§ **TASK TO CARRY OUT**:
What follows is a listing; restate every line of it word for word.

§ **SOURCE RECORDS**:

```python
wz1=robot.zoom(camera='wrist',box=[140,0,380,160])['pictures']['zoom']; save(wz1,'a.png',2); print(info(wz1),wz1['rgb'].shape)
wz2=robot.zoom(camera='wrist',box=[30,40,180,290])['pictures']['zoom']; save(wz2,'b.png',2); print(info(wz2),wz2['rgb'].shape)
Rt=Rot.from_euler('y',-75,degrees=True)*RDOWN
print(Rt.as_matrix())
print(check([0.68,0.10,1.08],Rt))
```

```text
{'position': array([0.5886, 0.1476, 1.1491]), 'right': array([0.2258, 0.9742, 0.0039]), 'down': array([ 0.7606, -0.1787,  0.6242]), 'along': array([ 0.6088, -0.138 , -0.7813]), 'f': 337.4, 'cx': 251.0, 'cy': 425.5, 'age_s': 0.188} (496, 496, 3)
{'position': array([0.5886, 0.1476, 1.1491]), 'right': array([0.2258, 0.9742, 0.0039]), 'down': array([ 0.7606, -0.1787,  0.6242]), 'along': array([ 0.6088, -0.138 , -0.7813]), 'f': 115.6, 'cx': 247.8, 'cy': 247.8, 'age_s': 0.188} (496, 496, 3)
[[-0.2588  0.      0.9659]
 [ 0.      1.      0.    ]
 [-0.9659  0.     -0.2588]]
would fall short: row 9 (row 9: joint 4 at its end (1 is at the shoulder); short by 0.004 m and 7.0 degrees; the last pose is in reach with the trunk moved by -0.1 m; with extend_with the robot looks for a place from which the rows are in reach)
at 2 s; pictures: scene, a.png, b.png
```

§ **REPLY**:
```python
wz1=robot.zoom(camera='wrist',box=[140,0,380,160])['pictures']['zoom']; save(wz1,'a.png',2); print(info(wz1),wz1['rgb'].shape)
wz2=robot.zoom(camera='wrist',box=[30,40,180,290])['pictures']['zoom']; save(wz2,'b.png',2); print(info(wz2),wz2['rgb'].shape)
Rt=Rot.from_euler('y',-75,degrees=True)*RDOWN
print(Rt.as_matrix())
print(check([0.68,0.10,1.08],Rt))
```

```text
{'position': array([0.5886, 0.1476, 1.1491]), 'right': array([0.2258, 0.9742, 0.0039]), 'down': array([ 0.7606, -0.1787,  0.6242]), 'along': array([ 0.6088, -0.138 , -0.7813]), 'f': 337.4, 'cx': 251.0, 'cy': 425.5, 'age_s': 0.188} (496, 496, 3)
{'position': array([0.5886, 0.1476, 1.1491]), 'right': array([0.2258, 0.9742, 0.0039]), 'down': array([ 0.7606, -0.1787,  0.6242]), 'along': array([ 0.6088, -0.138 , -0.7813]), 'f': 115.6, 'cx': 247.8, 'cy': 247.8, 'age_s': 0.188} (496, 496, 3)
[[-0.2588  0.      0.9659]
 [ 0.      1.      0.    ]
 [-0.9659  0.     -0.2588]]
would fall short: row 9 (row 9: joint 4 at its end (1 is at the shoulder); short by 0.004 m and 7.0 degrees; the last pose is in reach with the trunk moved by -0.1 m; with extend_with the robot looks for a place from which the rows are in reach)
at 2 s; pictures: scene, a.png, b.png
```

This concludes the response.